In a nutshell, what I am saying is that basing the healthcare argument just on whether it should be socialized or privatized is not addressing the roots of the problem at all. Both systems have their advantages and costs. Both have their limitations, and both have their attractions.
What is necessary to go in the right direction of solving the problem, I think, is in increasing society’s ability to pay for healthcare.
Healthcare is scheduled to become the largest expense, and most possibly, the largest sector in the global economy in the coming decades. Unfortunately, unlike manufacturing, trading, or many service industries, healthcare is not value-creating. It is, by its essence, value-consuming.
What do I mean? Well, the business, or for that matter the country, that sells a tangible product - creates livelihood for its employees, promotes trade among the economy, and creates profit for the business, or surplus for the economy - profit or surplus which can then be used to fund more activities. Healthcare, meanwhile, while providing livelihood for its practitioners, eats away from its patients’ incomes, and the more healthcare needed, the more income eaten away.
And even if the care is paid for by a private insurance, or by a socialized government-funded program, it takes away resources that might have been used to grow the economy. The more sick people a country has does not bode well for the country, no matter how much income that could mean for its domestic healthcare economy. Sickness is always value-consuming, and the more that it spent on it, the less is spent elsewhere on value-creating activities.
An ageing country, with more of its people entering the time in their lives where they are able to work less, but require more in terms of care, is a country that will experience a significant decline in over-all standard of living, no matter if its healthcare is funded for by private sector programs, or by the government.
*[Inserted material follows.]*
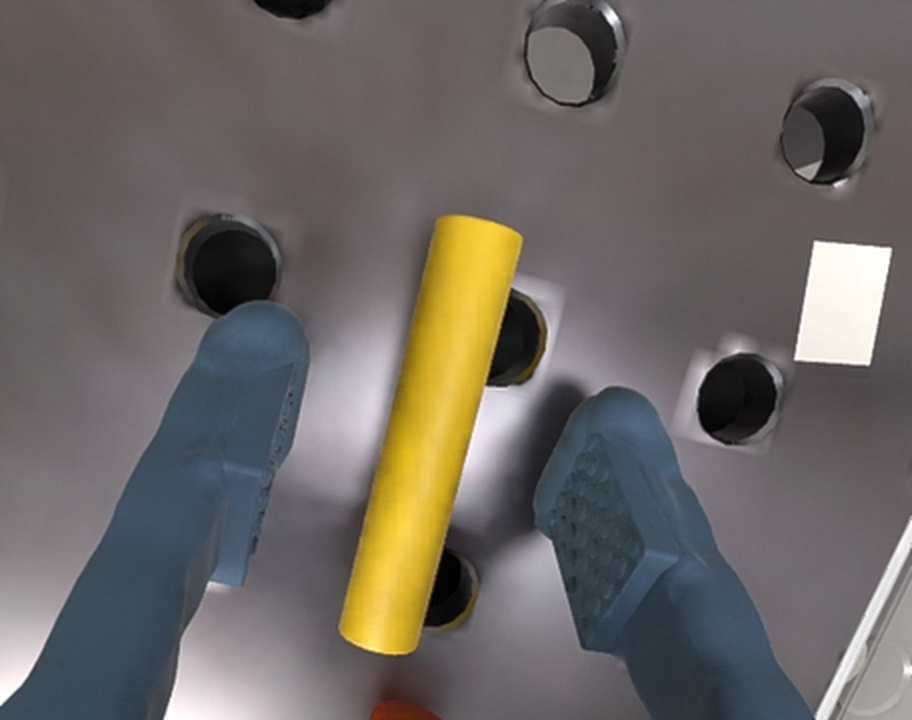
This is a phenomenon never before experienced in history. Historically, people have been involved in livelihoods where they worked until they could no longer stand up, in which case, they will soon die. There has never been an instance before when a significant portion of the population is retired, living longer, and requiring medicines and cures for illnesses never before available, but incurring expenses never before seen by people who have essentially stopped working.
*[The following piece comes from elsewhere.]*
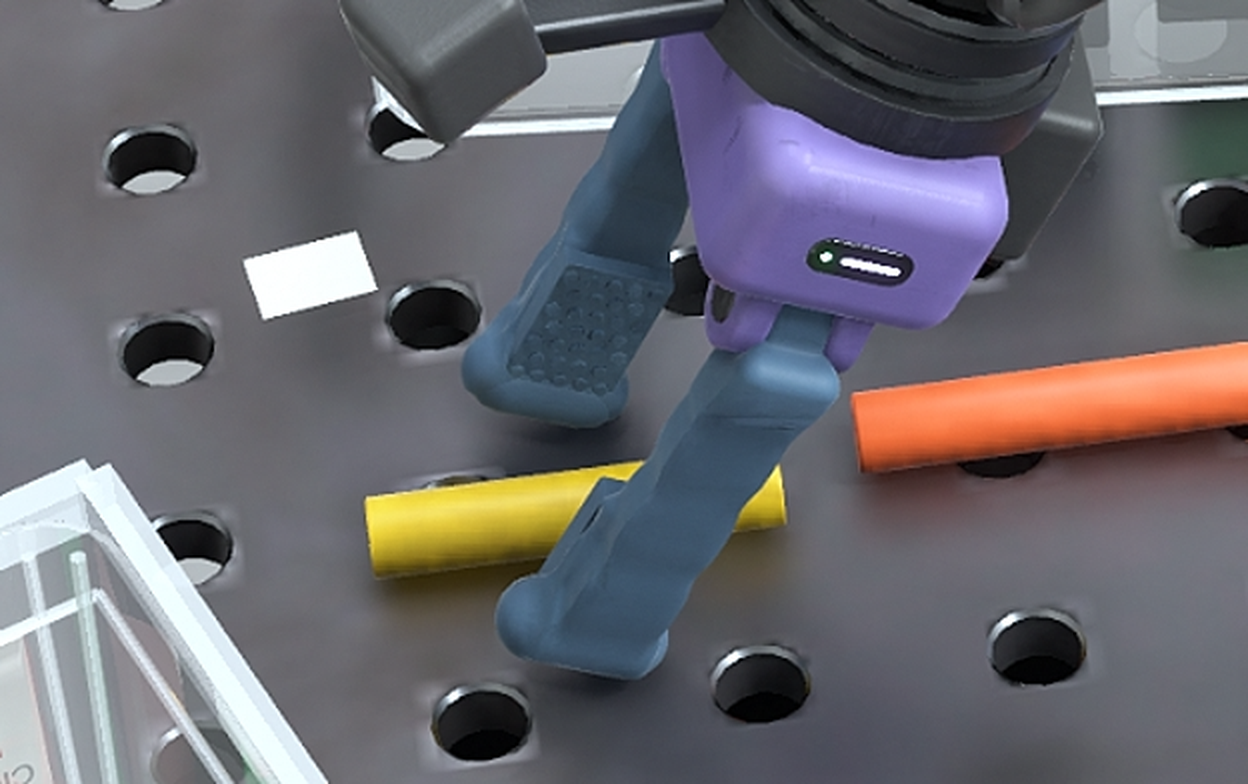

The only way that society can escape this unprecedented ticking bomb is to ensure that healthcare does not , in fact, grow to become the biggest sector in the economy.
More activity has to be in value-creating activities. What does this entail? I can only think of two basic but broad implications.
Firstly, people will need to continue working, to pay for their healthcare, for as long as they need it. That could mean working until they are ready to kick the bucket. Secondly, and I think this was the assumption in the minds of the original architects of Social Security and Socialized Healthcare – the number of people in working age should perhaps at least be ten times as much as the number of people taking healthcare benefits. That means that the larger the number of people expected to enter their senior phases in coming years, the greater the proportion of people need to be born to take their place in the productive economy, when that time comes.
This means that, ever-growing life expectancy, plus ever-growing healthcare expenses, can only be sustained in the long-term - if coupled with an ever growing young population. No greying countries allowed.